Pain, sleep disturbance, and fatigue in patients with cancer: using a mediation model to test a symptom cluster

TLDR
Mediation analyses indicate that pain influences fatigue directly as well as indirectly by its effect on sleep, and strategies to improve sleep by better pain management may contribute to decreased fatigue.
Abstract
Purpose/Objectives: To test whether sleep disturbance mediates the effect of pain on fatigue. Design: Cross-sectional Setting: Radiation therapy clinic, oncology ambulatory clinic, and inpatient oncology unit in an urban teaching hospital. Sample: 84 patients with cancer with multiple primary diagnoses who were experiencing pain. Fifty-three percent were female and 92% were Caucasian, with a mean age of 54 years. Methods: All participants completed a symptom questionnaire that included the brief pain inventory – short form, the Pittsburgh Sleep Quality Index, and the fatigue subscale of the Profile of Mood States questionnaire. Multistage linear regression was used to test a mediation model.

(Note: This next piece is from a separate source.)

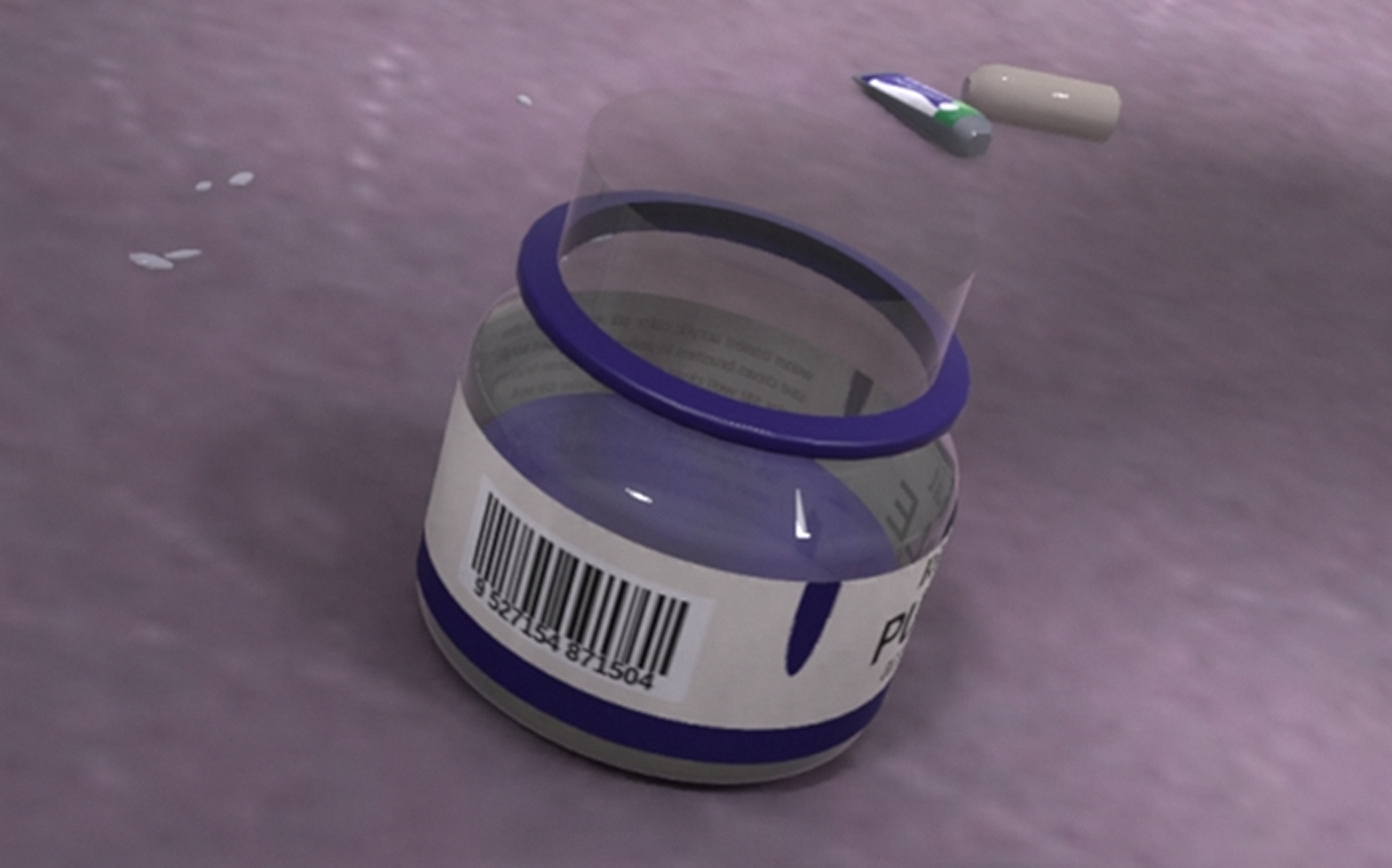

Main Research Variables: Fatigue, pain, and sleep disturbance. Findings: Mediation analyses indicate that pain influences fatigue directly as well as indirectly by its effect on sleep. About 20% (adjusted R2 = 0.20) of the variation in fatigue is explained by pain. Thirty-five percent of the variance in fatigue explained by pain was accounted for by the mediation pathway. Conclusions: Some of the effect of pain on fatigue is mediated by sleep disturbance, but pain has a direct effect on fatigue as well. Implications for Nursing: Although the relationship can be explained only partially by the commonsense point of view that people who are in pain lose sleep and naturally report more fatigue, this finding is important and leads to a potential intervention opportunity. Strategies to improve sleep by better pain management may contribute to decreased fatigue.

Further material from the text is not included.